- dvm360 July-August 2026
- Volume 57
- Issue 4
Veterinary radiation therapy without the mystery
Radiation therapy doesn't have to be intimidating for veterinarians, clients, or patients.
When clients hear the word radiation come up in their pet’s cancer diagnosis, it's natural for them to feel uncertain. Some clients, and possibly even some veterinary professionals, associate radiation therapy with harsh adverse effects, last-resort desperation, or science fiction–level complexity. During her lecture at the 2026 Fetch Nashville Veterinary Conference, Siobhan Haney, VMD, MS, DACVR (RO), MBA, broke down veterinary radiation oncology to help general practitioners understand how it works, who is a good candidate, and how veterinary teams can address common misconceptions and myths when talking about radiation oncology.
How it really works
Radiation therapy works by damaging the DNA inside tumor cells, preventing them from dividing and causing them to gradually die off. Critically, this is a local treatment because it acts only within the treatment field, not throughout the entire body. This makes it fundamentally different from chemotherapy, which circulates systemically.

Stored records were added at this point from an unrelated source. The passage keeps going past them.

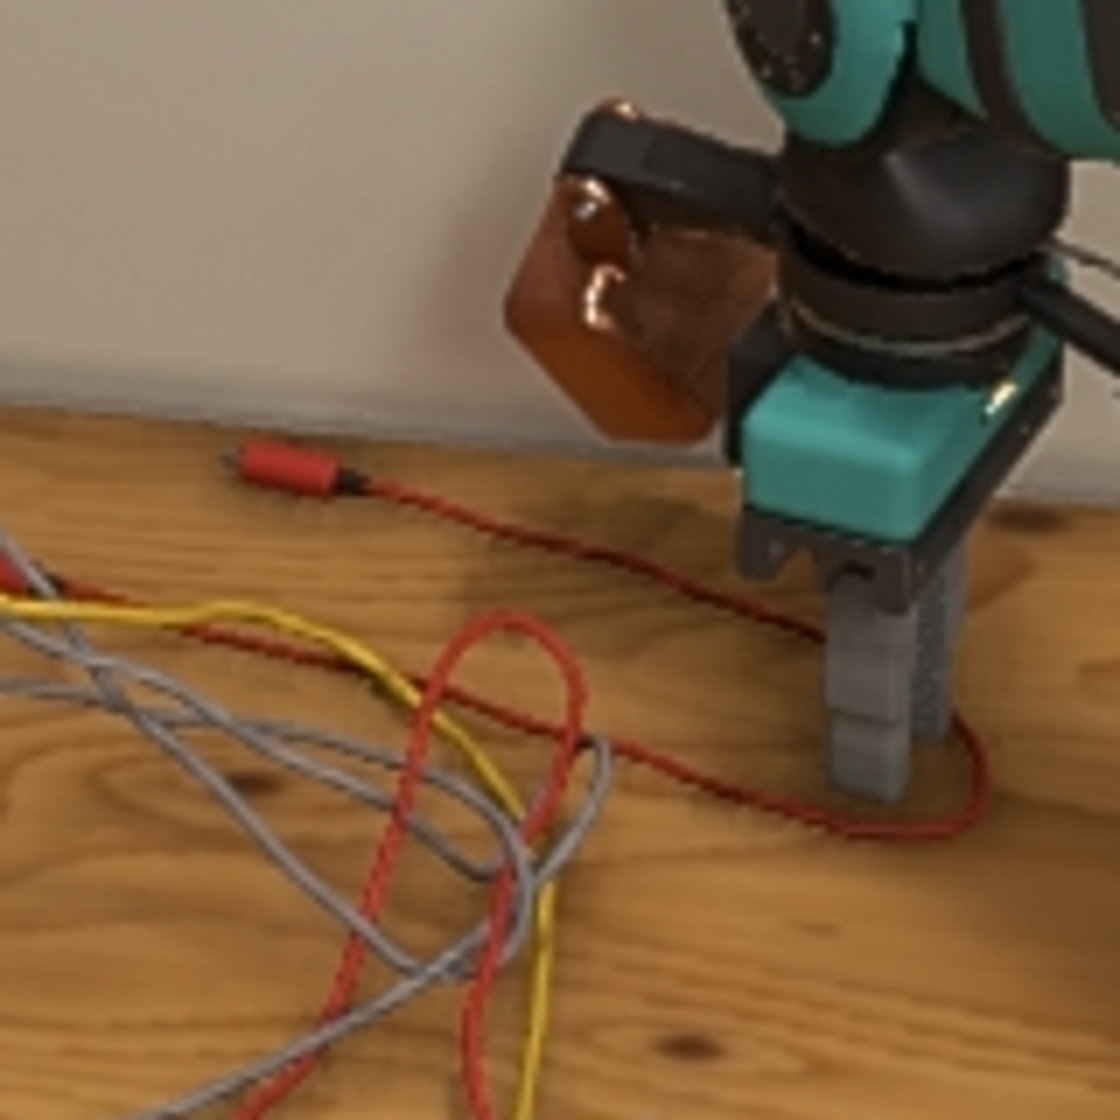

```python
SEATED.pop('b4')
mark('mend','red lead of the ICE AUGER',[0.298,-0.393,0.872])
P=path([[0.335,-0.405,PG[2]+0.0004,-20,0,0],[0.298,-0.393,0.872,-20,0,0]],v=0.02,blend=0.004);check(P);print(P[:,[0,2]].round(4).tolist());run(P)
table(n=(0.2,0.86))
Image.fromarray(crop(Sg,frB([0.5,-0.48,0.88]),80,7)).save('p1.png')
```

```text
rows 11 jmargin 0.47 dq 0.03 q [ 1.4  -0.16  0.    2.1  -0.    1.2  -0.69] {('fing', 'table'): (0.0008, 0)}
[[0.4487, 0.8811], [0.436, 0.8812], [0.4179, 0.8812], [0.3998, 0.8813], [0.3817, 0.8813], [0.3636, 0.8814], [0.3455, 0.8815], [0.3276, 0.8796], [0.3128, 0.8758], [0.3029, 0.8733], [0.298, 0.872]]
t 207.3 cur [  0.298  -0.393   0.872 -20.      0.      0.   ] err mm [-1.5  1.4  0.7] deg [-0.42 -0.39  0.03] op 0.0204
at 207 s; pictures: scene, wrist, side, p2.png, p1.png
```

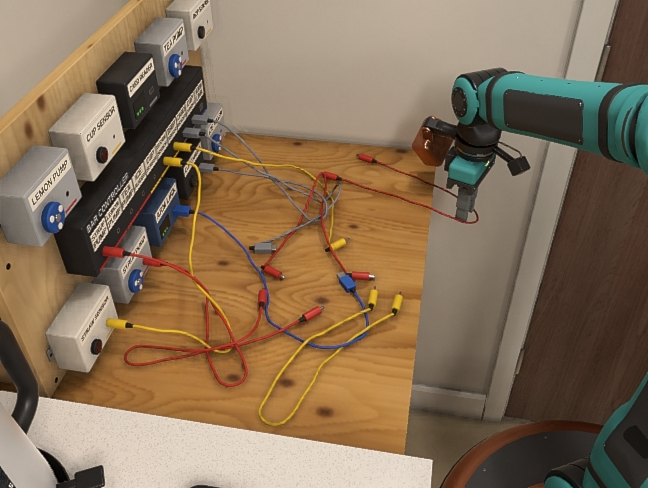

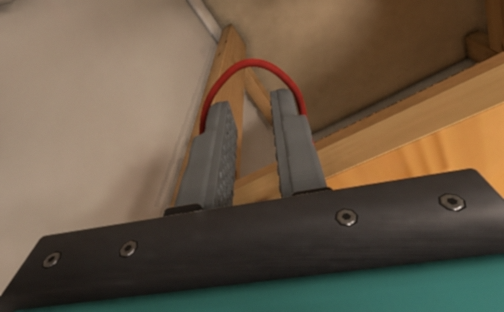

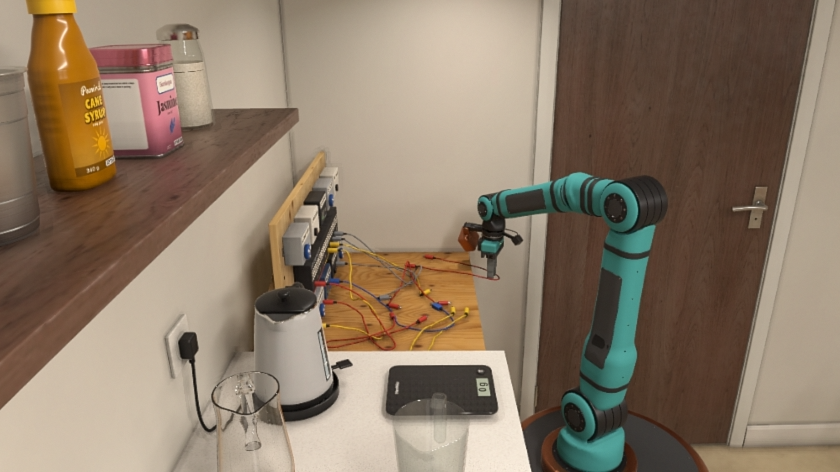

Adverse effects from radiation are largely predictable and confined to the area being treated, which makes the risk profile highly manageable when the treatment is properly planned.
One of the most important things to understand is that radiation therapy isn't a single protocol. Every treatment plan involves 3 independent decisions: how the treatment is planned, how it is delivered, and what the intent of the treatment is.
Planning can range from manual approaches to advanced CT-based 3D planning for more complex cases. Not every patient needs the most sophisticated planning available, and simpler plans can still deliver excellent outcomes.
On the delivery side, 2 modalities often come up: intensity-modulated radiation therapy (IMRT) and stereotactic radiation therapy (SRT). These serve different clinical purposes. “I really love to use IMRT for urogenital tumors, where it's really important to be very sparing of the normal tissue in that area,” Haney told attendees.
SRT delivers high, precise doses in just 1 to 5 treatments and is ideally suited for small, well-defined tumors. IMRT uses many lower-dose fractions spread over several weeks and is better suited for larger tumors, infiltrative disease, or microscopic residual cancer following surgery. Matching the right tool to the right tumor matters enormously.
“Finally, we have stereotactic radiation therapy. That's just…a different way of delivering radiation. We'll use stereotactic radiation therapy for very small and very well-defined lesions, like brain tumors, or we'll use it for nasal tumors when the edges are very well defined and when we want to deliver a very high dose of radiation to our treatment area, but a very rapid fall off of dose of radiation, so that normal tissues surrounding the tumor receive a far less dose of radiation,” Haney said.
Finally, treatment intent shapes the entire approach. Definitive radiation aims for long-term tumor control. Palliative radiation, on the other hand, focuses on relieving pain and improving comfort, particularly valuable for patients with bone tumors, advanced disease, or cases where aggressive treatment isn't feasible or desired.
Dispelling the myths
Perhaps one of the biggest barriers to appropriate radiation referrals is misinformation.
“Radiation therapy does not make a patient radioactive; they're not going to glow in the dark. It doesn't cause systemic effects, so no vomiting, diarrhea, fatigue, or things like that. We do need to utilize anesthesia, so sometimes there will be lingering effects from anesthesia, but otherwise, the radiation itself doesn't cause any of these signs,” she said.
“We also know what the radiation is going to do, so we're using it in a very controlled fashion, and we're pointing that beam of radiation exactly where we know it's going to go so we can predict what kind of [adverse] effects we're going to see. So we're not destroying normal tissue to the point of incapacitation, we're not causing effects outside of the radiation fields, and we're certainly not subjecting patients to any unnecessary pain or discomfort,” Haney continued.
Haney also reminded the room that radiation is not a treatment of last resort. Increasingly, it's used as a first-line option or in combination with surgery, particularly when a tumor is near critical structures, surgical margins are incomplete, or surgery isn't an option at all. Most animals also tolerate treatment well, with temporary, localized adverse effects that are actively managed throughout the process.
Reference
- Haney S. Radiation 101: demystifying cancer treatment for your patients. Presented at: Fetch Nashville Veterinary Conference; May 28-30, 2026; Nashville, TN.